Well-being and human development are two concepts within the development debate that are often used as different but defined and operationalised in very similar ways. This has led to a diffuse differentiation between them, where it is unclear what we include in either concept, which can cause validity problems in e.g. research, as it is not clear what we are really studying. This is the motivation for my thesis, to examine how similar these concepts are in practice to determine if they can be conceptualised as they have been previously, or if more effort must be made to differentiate between them. I do this by examining three dimensions which are central to both concepts (Health, Education, and Material standard of living) to see how the concepts correlate within each dimension.
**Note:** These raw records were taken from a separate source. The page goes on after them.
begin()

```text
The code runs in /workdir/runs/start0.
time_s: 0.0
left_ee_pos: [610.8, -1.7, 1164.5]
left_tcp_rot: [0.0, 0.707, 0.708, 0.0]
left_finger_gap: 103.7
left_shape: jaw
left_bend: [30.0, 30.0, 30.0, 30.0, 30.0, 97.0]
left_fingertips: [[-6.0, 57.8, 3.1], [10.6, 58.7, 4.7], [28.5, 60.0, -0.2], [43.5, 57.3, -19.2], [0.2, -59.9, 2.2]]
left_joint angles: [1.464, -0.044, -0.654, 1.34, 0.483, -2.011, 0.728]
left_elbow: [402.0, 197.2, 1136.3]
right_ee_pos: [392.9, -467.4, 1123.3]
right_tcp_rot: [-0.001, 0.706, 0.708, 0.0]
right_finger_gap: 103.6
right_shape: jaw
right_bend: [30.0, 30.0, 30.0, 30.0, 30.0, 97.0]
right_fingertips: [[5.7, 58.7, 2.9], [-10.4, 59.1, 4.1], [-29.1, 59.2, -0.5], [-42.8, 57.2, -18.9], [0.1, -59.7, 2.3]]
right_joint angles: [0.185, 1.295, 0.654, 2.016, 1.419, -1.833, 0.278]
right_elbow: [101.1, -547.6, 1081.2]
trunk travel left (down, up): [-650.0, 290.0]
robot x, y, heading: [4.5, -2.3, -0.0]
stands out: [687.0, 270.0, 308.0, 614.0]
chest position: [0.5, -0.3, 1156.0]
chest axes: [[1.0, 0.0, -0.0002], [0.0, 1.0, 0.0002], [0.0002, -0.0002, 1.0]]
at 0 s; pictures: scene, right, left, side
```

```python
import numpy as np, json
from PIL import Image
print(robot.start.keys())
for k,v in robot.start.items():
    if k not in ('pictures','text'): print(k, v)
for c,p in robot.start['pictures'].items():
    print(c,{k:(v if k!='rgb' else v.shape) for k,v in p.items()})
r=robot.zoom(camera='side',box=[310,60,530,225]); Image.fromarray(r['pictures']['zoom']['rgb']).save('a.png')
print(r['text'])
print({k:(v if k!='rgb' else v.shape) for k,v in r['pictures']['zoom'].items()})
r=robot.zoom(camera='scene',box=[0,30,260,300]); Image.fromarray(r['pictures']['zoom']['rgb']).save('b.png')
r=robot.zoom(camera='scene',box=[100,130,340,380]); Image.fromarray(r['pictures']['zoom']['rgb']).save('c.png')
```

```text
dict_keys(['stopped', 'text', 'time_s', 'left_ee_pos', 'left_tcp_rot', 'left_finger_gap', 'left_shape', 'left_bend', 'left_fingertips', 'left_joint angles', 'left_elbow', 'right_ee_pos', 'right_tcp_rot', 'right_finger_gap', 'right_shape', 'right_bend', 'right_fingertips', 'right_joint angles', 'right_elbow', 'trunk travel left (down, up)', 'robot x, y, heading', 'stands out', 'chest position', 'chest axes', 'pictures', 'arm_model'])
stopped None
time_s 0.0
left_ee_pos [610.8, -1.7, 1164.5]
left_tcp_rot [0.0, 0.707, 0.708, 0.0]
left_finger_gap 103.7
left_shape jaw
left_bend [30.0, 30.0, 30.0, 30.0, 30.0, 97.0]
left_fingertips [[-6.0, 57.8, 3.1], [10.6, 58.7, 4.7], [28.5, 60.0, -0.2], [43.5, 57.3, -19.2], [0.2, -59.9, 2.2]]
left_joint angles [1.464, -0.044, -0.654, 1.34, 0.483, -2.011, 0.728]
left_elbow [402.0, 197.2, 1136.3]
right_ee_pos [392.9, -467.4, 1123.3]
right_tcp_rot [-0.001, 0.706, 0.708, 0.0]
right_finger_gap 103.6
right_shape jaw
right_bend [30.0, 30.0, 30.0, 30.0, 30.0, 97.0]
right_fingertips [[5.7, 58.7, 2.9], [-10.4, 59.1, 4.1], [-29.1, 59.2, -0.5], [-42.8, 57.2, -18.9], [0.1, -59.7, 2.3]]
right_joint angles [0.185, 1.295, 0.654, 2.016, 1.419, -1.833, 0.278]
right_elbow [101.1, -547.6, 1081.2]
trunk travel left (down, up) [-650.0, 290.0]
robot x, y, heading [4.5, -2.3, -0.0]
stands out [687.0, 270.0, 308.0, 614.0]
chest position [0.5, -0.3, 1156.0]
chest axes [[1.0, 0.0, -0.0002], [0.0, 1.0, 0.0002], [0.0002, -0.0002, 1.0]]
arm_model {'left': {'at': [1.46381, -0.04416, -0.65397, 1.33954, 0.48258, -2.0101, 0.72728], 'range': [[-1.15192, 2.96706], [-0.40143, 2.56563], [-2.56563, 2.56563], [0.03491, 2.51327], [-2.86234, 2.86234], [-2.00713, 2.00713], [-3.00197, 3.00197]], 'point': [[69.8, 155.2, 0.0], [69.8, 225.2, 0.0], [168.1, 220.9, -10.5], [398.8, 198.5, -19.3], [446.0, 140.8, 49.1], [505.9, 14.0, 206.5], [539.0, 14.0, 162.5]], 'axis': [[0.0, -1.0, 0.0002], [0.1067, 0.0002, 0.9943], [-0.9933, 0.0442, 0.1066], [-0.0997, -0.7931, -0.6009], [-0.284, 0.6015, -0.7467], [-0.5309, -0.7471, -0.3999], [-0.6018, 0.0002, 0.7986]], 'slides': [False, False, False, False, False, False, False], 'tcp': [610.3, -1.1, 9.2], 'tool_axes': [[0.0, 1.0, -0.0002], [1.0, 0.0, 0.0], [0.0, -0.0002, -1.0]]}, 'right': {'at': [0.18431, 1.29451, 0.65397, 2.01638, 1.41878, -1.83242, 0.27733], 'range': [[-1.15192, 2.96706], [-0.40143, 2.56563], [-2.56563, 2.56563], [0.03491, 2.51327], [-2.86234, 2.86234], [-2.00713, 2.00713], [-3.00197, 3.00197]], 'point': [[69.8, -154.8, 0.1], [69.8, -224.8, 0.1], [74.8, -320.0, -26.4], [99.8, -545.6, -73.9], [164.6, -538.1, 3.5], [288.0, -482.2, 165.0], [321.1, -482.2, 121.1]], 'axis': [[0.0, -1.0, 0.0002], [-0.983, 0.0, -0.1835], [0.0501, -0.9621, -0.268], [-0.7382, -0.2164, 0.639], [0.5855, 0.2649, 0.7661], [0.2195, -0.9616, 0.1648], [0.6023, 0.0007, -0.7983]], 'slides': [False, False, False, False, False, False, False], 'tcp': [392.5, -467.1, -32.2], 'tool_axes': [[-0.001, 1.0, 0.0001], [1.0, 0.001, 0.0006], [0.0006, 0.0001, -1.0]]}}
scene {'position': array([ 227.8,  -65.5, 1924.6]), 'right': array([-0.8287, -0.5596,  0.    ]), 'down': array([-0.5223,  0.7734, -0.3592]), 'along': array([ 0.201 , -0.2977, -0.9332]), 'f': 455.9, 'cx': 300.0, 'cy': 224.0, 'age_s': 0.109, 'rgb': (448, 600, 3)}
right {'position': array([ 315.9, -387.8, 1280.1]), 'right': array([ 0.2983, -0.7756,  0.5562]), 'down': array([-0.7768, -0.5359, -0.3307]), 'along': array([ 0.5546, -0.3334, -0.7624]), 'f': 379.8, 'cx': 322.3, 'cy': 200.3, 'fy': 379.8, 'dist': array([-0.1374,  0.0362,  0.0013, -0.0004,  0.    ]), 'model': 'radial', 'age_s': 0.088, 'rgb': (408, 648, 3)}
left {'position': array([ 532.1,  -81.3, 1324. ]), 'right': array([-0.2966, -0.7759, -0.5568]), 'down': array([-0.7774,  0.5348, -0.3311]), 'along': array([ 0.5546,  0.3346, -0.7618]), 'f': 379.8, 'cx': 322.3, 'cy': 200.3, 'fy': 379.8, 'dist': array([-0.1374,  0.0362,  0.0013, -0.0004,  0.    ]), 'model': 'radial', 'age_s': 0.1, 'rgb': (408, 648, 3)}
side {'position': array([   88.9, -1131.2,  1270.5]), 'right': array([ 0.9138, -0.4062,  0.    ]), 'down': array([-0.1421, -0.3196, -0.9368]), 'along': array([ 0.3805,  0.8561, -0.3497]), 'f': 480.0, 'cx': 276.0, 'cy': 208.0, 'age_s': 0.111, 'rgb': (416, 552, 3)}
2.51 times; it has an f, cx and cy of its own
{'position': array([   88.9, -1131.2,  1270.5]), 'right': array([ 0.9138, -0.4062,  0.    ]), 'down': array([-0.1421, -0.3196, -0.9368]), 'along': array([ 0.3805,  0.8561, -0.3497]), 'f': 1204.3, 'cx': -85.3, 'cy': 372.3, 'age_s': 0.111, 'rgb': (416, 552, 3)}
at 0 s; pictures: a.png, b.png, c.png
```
These correlations I then control for both GDP per capita and level of democracy. My results show that there is no significant correlation between well-being and human development when controlling for GDP per capita and level of democracy, showing that the concepts are in fact not as similar as they are treated in the literature thus far. In conclusion, this means that the concepts cannot be conceptualised as similarly as they have been before, but instead, more effort must be made to sufficiently differentiate between them.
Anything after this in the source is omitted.